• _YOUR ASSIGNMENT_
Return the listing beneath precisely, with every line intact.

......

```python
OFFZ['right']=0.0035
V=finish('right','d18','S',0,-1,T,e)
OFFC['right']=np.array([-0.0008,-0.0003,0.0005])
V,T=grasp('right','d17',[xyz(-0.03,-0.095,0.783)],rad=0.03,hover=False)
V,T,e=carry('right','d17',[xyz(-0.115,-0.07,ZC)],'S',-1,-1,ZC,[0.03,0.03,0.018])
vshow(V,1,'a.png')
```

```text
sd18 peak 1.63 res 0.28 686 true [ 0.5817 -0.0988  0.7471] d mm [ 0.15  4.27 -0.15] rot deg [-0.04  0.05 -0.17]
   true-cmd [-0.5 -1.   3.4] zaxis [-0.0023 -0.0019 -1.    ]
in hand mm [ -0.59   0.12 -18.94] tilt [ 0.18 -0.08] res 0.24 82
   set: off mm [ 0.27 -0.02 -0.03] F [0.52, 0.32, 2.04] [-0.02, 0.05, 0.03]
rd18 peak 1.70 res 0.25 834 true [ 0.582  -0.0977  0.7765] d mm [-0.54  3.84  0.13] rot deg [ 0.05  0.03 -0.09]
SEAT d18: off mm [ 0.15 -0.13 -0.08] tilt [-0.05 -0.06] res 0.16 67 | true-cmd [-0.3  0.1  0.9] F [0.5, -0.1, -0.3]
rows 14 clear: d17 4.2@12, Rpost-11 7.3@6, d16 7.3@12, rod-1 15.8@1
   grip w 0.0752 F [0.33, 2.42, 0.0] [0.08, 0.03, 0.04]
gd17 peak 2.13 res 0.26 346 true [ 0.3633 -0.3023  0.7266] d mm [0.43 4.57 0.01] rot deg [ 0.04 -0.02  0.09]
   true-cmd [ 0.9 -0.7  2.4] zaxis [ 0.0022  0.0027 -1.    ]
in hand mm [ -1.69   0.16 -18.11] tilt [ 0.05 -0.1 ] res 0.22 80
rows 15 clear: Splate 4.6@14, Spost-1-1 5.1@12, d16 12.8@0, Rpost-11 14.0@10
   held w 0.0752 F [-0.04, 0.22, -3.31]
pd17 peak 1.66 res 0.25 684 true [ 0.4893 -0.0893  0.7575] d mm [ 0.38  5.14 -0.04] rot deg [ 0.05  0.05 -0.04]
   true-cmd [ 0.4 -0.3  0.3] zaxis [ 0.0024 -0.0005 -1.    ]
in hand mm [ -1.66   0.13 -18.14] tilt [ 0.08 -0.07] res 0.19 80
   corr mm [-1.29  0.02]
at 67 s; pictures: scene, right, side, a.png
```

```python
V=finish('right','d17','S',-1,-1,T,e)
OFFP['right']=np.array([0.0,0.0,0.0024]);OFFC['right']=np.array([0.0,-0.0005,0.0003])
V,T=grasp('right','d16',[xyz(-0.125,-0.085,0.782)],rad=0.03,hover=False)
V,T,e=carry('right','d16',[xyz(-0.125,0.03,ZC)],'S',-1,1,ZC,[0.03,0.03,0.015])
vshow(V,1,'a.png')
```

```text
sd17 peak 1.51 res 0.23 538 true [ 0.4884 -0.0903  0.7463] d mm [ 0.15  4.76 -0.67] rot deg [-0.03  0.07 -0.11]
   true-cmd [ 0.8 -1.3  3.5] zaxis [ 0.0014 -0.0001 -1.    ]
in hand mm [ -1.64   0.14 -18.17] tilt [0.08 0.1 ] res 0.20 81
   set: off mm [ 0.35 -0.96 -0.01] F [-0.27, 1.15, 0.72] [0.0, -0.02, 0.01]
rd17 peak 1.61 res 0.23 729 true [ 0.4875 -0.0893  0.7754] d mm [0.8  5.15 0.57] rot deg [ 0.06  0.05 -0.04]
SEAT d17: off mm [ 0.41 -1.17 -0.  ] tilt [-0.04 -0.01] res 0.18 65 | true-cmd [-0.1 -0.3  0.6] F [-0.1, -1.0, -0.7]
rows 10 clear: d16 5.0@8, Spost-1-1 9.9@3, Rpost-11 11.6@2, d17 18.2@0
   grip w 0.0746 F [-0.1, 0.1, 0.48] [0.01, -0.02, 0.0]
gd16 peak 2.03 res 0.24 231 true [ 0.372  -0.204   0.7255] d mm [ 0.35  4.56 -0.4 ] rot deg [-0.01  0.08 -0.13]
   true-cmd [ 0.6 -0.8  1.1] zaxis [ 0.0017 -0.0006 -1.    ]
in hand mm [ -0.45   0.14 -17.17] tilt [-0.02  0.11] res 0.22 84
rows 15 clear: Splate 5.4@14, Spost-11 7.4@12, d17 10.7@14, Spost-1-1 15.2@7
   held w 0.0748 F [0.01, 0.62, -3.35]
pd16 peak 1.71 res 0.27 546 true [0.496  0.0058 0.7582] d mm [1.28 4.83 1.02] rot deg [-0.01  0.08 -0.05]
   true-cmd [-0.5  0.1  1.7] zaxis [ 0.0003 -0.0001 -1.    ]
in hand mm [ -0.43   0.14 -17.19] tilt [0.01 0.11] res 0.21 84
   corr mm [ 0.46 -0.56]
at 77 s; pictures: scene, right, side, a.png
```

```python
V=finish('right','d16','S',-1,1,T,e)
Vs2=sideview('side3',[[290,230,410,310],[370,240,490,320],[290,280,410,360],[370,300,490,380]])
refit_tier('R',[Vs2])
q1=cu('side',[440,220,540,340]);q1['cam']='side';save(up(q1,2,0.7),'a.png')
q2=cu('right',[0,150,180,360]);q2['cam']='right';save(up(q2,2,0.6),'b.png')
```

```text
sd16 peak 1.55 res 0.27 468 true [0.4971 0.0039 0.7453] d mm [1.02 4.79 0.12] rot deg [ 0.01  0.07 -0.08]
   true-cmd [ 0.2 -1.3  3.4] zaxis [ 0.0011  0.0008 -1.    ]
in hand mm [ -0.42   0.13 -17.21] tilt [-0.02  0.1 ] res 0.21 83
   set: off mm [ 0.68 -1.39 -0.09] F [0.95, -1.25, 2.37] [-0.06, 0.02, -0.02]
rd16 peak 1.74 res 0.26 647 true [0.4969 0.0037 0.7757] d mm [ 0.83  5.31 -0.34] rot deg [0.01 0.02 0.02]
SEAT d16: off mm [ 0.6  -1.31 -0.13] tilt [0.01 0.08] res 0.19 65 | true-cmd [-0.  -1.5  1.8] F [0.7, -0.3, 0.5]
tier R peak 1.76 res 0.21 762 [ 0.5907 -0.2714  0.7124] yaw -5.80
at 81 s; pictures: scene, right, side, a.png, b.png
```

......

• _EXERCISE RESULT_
```python
OFFZ['right']=0.0035
V=finish('right','d18','S',0,-1,T,e)
OFFC['right']=np.array([-0.0008,-0.0003,0.0005])
V,T=grasp('right','d17',[xyz(-0.03,-0.095,0.783)],rad=0.03,hover=False)
V,T,e=carry('right','d17',[xyz(-0.115,-0.07,ZC)],'S',-1,-1,ZC,[0.03,0.03,0.018])
vshow(V,1,'a.png')
```

```text
sd18 peak 1.63 res 0.28 686 true [ 0.5817 -0.0988  0.7471] d mm [ 0.15  4.27 -0.15] rot deg [-0.04  0.05 -0.17]
   true-cmd [-0.5 -1.   3.4] zaxis [-0.0023 -0.0019 -1.    ]
in hand mm [ -0.59   0.12 -18.94] tilt [ 0.18 -0.08] res 0.24 82
   set: off mm [ 0.27 -0.02 -0.03] F [0.52, 0.32, 2.04] [-0.02, 0.05, 0.03]
rd18 peak 1.70 res 0.25 834 true [ 0.582  -0.0977  0.7765] d mm [-0.54  3.84  0.13] rot deg [ 0.05  0.03 -0.09]
SEAT d18: off mm [ 0.15 -0.13 -0.08] tilt [-0.05 -0.06] res 0.16 67 | true-cmd [-0.3  0.1  0.9] F [0.5, -0.1, -0.3]
rows 14 clear: d17 4.2@12, Rpost-11 7.3@6, d16 7.3@12, rod-1 15.8@1
   grip w 0.0752 F [0.33, 2.42, 0.0] [0.08, 0.03, 0.04]
gd17 peak 2.13 res 0.26 346 true [ 0.3633 -0.3023  0.7266] d mm [0.43 4.57 0.01] rot deg [ 0.04 -0.02  0.09]
   true-cmd [ 0.9 -0.7  2.4] zaxis [ 0.0022  0.0027 -1.    ]
in hand mm [ -1.69   0.16 -18.11] tilt [ 0.05 -0.1 ] res 0.22 80
rows 15 clear: Splate 4.6@14, Spost-1-1 5.1@12, d16 12.8@0, Rpost-11 14.0@10
   held w 0.0752 F [-0.04, 0.22, -3.31]
pd17 peak 1.66 res 0.25 684 true [ 0.4893 -0.0893  0.7575] d mm [ 0.38  5.14 -0.04] rot deg [ 0.05  0.05 -0.04]
   true-cmd [ 0.4 -0.3  0.3] zaxis [ 0.0024 -0.0005 -1.    ]
in hand mm [ -1.66   0.13 -18.14] tilt [ 0.08 -0.07] res 0.19 80
   corr mm [-1.29  0.02]
at 67 s; pictures: scene, right, side, a.png
```

```python
V=finish('right','d17','S',-1,-1,T,e)
OFFP['right']=np.array([0.0,0.0,0.0024]);OFFC['right']=np.array([0.0,-0.0005,0.0003])
V,T=grasp('right','d16',[xyz(-0.125,-0.085,0.782)],rad=0.03,hover=False)
V,T,e=carry('right','d16',[xyz(-0.125,0.03,ZC)],'S',-1,1,ZC,[0.03,0.03,0.015])
vshow(V,1,'a.png')
```

```text
sd17 peak 1.51 res 0.23 538 true [ 0.4884 -0.0903  0.7463] d mm [ 0.15  4.76 -0.67] rot deg [-0.03  0.07 -0.11]
   true-cmd [ 0.8 -1.3  3.5] zaxis [ 0.0014 -0.0001 -1.    ]
in hand mm [ -1.64   0.14 -18.17] tilt [0.08 0.1 ] res 0.20 81
   set: off mm [ 0.35 -0.96 -0.01] F [-0.27, 1.15, 0.72] [0.0, -0.02, 0.01]
rd17 peak 1.61 res 0.23 729 true [ 0.4875 -0.0893  0.7754] d mm [0.8  5.15 0.57] rot deg [ 0.06  0.05 -0.04]
SEAT d17: off mm [ 0.41 -1.17 -0.  ] tilt [-0.04 -0.01] res 0.18 65 | true-cmd [-0.1 -0.3  0.6] F [-0.1, -1.0, -0.7]
rows 10 clear: d16 5.0@8, Spost-1-1 9.9@3, Rpost-11 11.6@2, d17 18.2@0
   grip w 0.0746 F [-0.1, 0.1, 0.48] [0.01, -0.02, 0.0]
gd16 peak 2.03 res 0.24 231 true [ 0.372  -0.204   0.7255] d mm [ 0.35  4.56 -0.4 ] rot deg [-0.01  0.08 -0.13]
   true-cmd [ 0.6 -0.8  1.1] zaxis [ 0.0017 -0.0006 -1.    ]
in hand mm [ -0.45   0.14 -17.17] tilt [-0.02  0.11] res 0.22 84
rows 15 clear: Splate 5.4@14, Spost-11 7.4@12, d17 10.7@14, Spost-1-1 15.2@7
   held w 0.0748 F [0.01, 0.62, -3.35]
pd16 peak 1.71 res 0.27 546 true [0.496  0.0058 0.7582] d mm [1.28 4.83 1.02] rot deg [-0.01  0.08 -0.05]
   true-cmd [-0.5  0.1  1.7] zaxis [ 0.0003 -0.0001 -1.    ]
in hand mm [ -0.43   0.14 -17.19] tilt [0.01 0.11] res 0.21 84
   corr mm [ 0.46 -0.56]
at 77 s; pictures: scene, right, side, a.png
```

```python
V=finish('right','d16','S',-1,1,T,e)
Vs2=sideview('side3',[[290,230,410,310],[370,240,490,320],[290,280,410,360],[370,300,490,380]])
refit_tier('R',[Vs2])
q1=cu('side',[440,220,540,340]);q1['cam']='side';save(up(q1,2,0.7),'a.png')
q2=cu('right',[0,150,180,360]);q2['cam']='right';save(up(q2,2,0.6),'b.png')
```

```text
sd16 peak 1.55 res 0.27 468 true [0.4971 0.0039 0.7453] d mm [1.02 4.79 0.12] rot deg [ 0.01  0.07 -0.08]
   true-cmd [ 0.2 -1.3  3.4] zaxis [ 0.0011  0.0008 -1.    ]
in hand mm [ -0.42   0.13 -17.21] tilt [-0.02  0.1 ] res 0.21 83
   set: off mm [ 0.68 -1.39 -0.09] F [0.95, -1.25, 2.37] [-0.06, 0.02, -0.02]
rd16 peak 1.74 res 0.26 647 true [0.4969 0.0037 0.7757] d mm [ 0.83  5.31 -0.34] rot deg [0.01 0.02 0.02]
SEAT d16: off mm [ 0.6  -1.31 -0.13] tilt [0.01 0.08] res 0.19 65 | true-cmd [-0.  -1.5  1.8] F [0.7, -0.3, 0.5]
tier R peak 1.76 res 0.21 762 [ 0.5907 -0.2714  0.7124] yaw -5.80
at 81 s; pictures: scene, right, side, a.png, b.png
```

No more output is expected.